Months of speculation finally became reality Friday evening, as the Washington Nationals traded RHP Drew Storen and cash considerations to the Toronto Blue Jays in exchange for OF Ben Revere and a Player To Be Named Later. Storen lost the closer’s job back in July and will now look to re-establish himself with the Blue Jays, while conversely, Washington hopes Revere can help replace recently departed Denard Span in their outfield next season.

The 28-year-old Storen has been a major part of the Nationals’ bullpen the past few seasons, both working as the closer and as a set-up man, providing Washington with a 3.02 ERA, 3.09 FIP and 95 saves in 334 innings pitched. Last year Storen posted a 3.44 ERA with 67 strikeouts against 18 walks and 29 saves in 58 games pitched. Unfortunately his season ended rather abruptly in September when he broke his thumb punching his locker in frustration after a poor outing.

This lapse in judgement aside, Storen has been a consummate professional since being selected 10th overall by the Nationals in 2009. A popular fan-favorite, he quietly developed into one of the better relief pitchers in the National League during his six years in DC. Storen is under contract for one final year before reaching free agency next winter, and is expected to earn approximately $8.8 million in arbitration for 2016.

In return the Nationals receive 27-year-old outfielder Ben Revere, who split time in 2015 with Philadelphia and Toronto, batting .306/.342/.377 with 2 home runs and 31 stolen bases in 152 games played. Revere, a left-handed hitter, possesses almost no power, meaning his game is predicated on making contact and utilizing his blazing speed to create chaos on the bases. He does not have the walk rate ideal for a leadoff hitter (5% in 2015, 4.4% career) but counterbalances this by limiting his strikeouts (10.1% in 2015, 9.4% career) and putting the ball in play. For his 6-year career and 2,497 major league at-bats, Revere possesses a .295/.328/.348 batting line with 4 homers and 176 stolen bases. His impressive batting average and speed seemingly make him a natural leadoff hitter, but his lack of on-base percentage ideally makes him an 8th place hitter in a National League lineup.
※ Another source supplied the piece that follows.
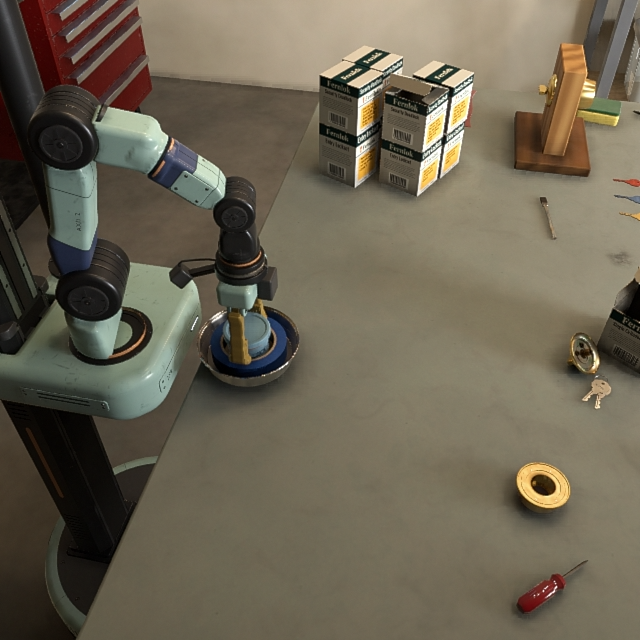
Defensively Revere can play all three outfield positions, although he primarily belongs in either left or center field due to his poor throwing arm. Revere has a “30” arm or well below-average, giving him perhaps the weakest outfield arm in the majors. Fortunately Revere makes up for his arm with outstanding speed and infectious “want”, allowing him to rate as a fringe-average defender according to metrics like UZR. The expectation is Revere will be the opening day centerfielder and split time with Michael Taylor and Jayson Werth in left and center field next season.

This swap fits the definition of a “good ole fashioned baseball trade” as both sides parted with an extraneous but valuable player in order to fill a larger need on their current roster. Storen should help solidify the back-end of Toronto’s bullpen and allow either Aaron Sanchez or Roberto Osuna to be stretched out as a potential starting pitcher to add depth to their rotation.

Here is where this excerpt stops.